AI does not understand organisational politics the way a person does. It does not know which executive is quietly worried about a project. It does not know which control works on paper but fails every second Friday because the only person who knows the process is on leave. It does not know what the board is really trying to get comfortable with.
AI can help identify patterns. It can draft language. It can challenge consistency. It can translate messy inputs into structured outputs.
But the human risk professional must decide what matters.
That means validating the evidence, checking context, testing ratings, challenging assumptions, considering ethics, applying judgement and deciding what should be escalated.
So while AI is a great support to the model. The risk manager is still critical to the model.
The guardrails matter
There is a right way and a wrong way to use AI in risk work.

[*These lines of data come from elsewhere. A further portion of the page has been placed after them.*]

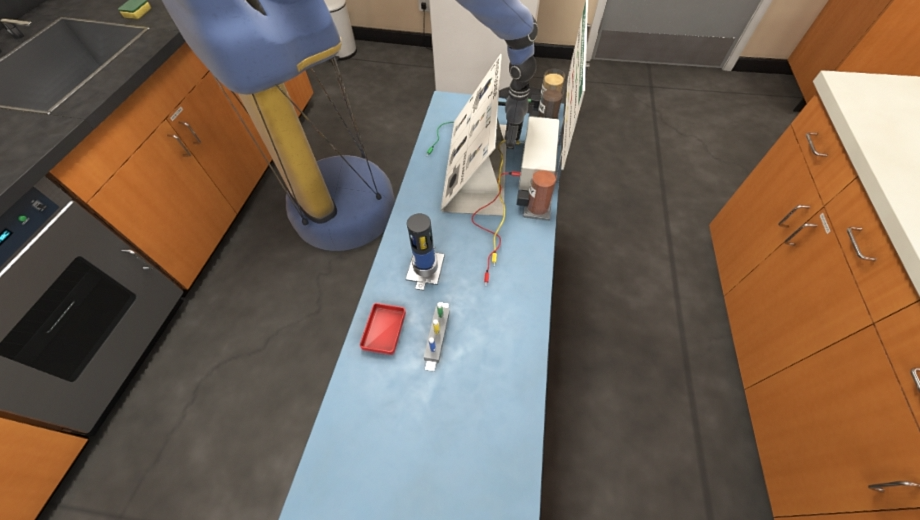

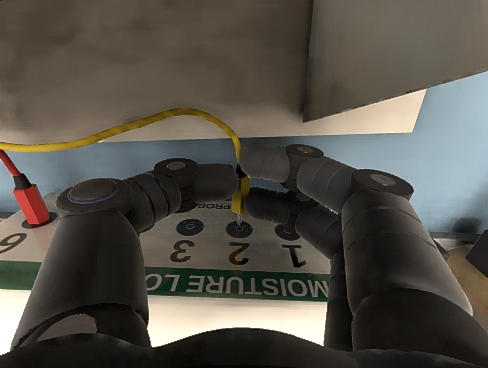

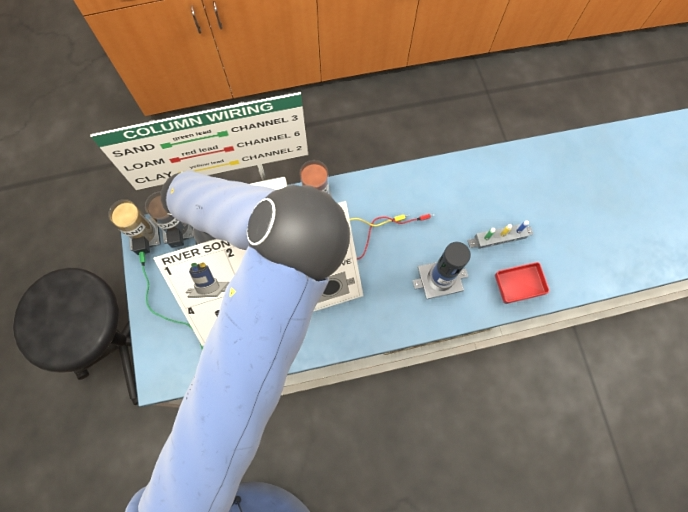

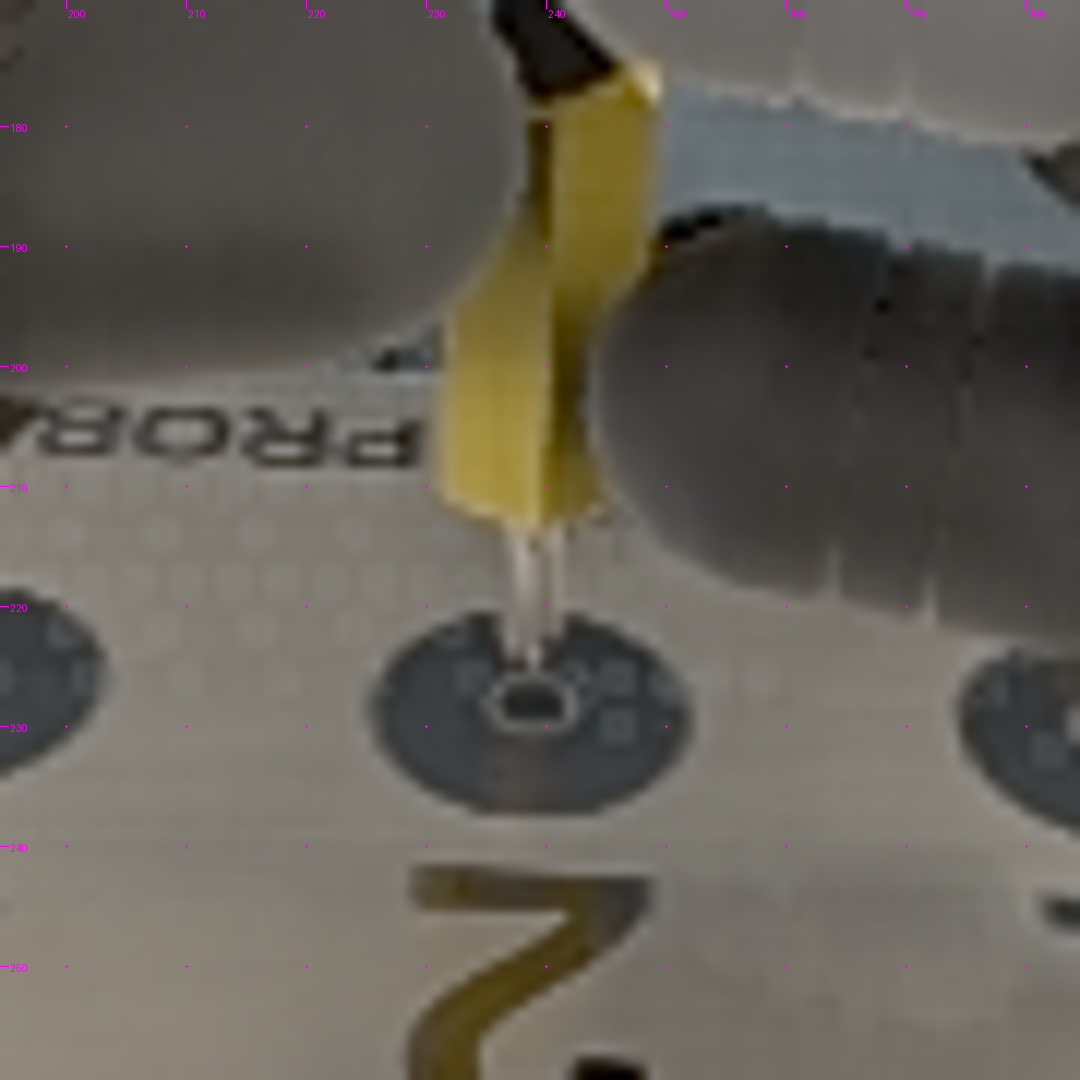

Do not paste confidential information, personal information, sensitive board papers or commercially sensitive material into public AI tools unless you have permission and the platform is approved for that use.
If you organisation doesn’t have a defined AI Governance Policy in place yet - check out the article AI Governance for Small and Medium Businesses and Not-for-Profits. There is a link to download the actual AI Governance Policy template we use with our clients.

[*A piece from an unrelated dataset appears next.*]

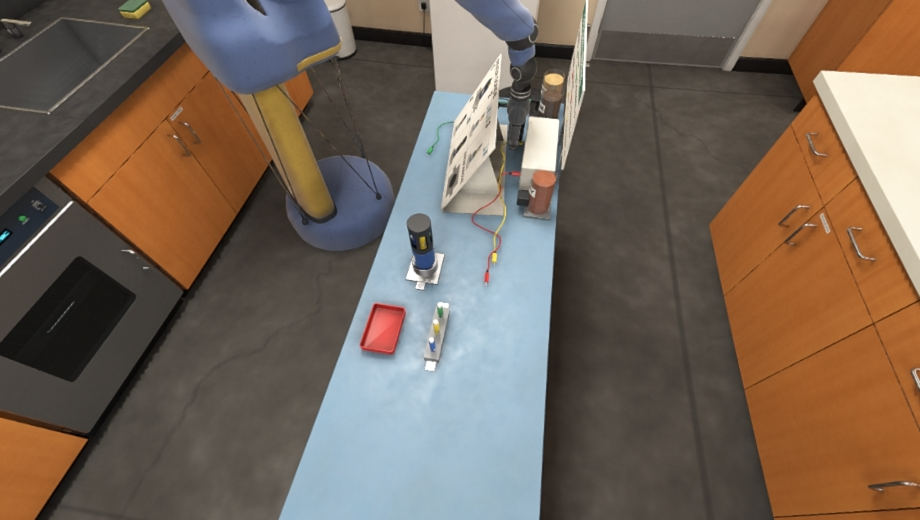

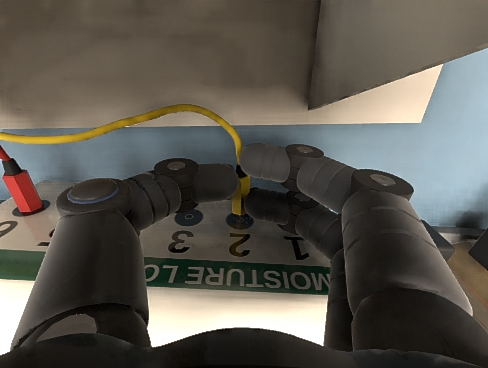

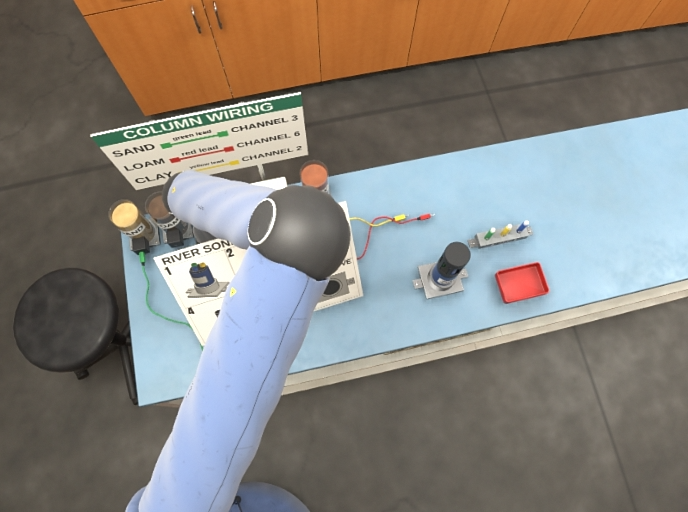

Most importantly, make sure there is a human review point before anything becomes part of a formal risk register, report or board paper.
Good AI use requires good inputs.
A vague prompt and poor source material will produce a vague answer. Clear context, quality documents, a structured prompt and disciplined review will produce something much more useful. In the case of the StartRisk platform, we build your specific risk framework and ley organisational context into the AI recommendations as essential context. This significantly improves the quality and relevance of recommendations.
The opportunity
There is already a lot of commentary about the risks of AI. Fair enough. Risk people should be part of that conversation.
But we should not stop there.
Risk managers should not sit on the sidelines of AI adoption, warning everyone else about the dangers while ignoring the opportunity in their own work.
The future risk manager is not less human. The future risk manager is more judgement-driven.
Less time formatting registers. More time advising leaders.
Less time chasing updates. More time identifying what has changed.
Less time translating risk language after the fact. More time helping decision-makers understand trade-offs before they commit.
You probably will not lose your job to AI.
But you may lose it to someone who knows how to use AI better than you.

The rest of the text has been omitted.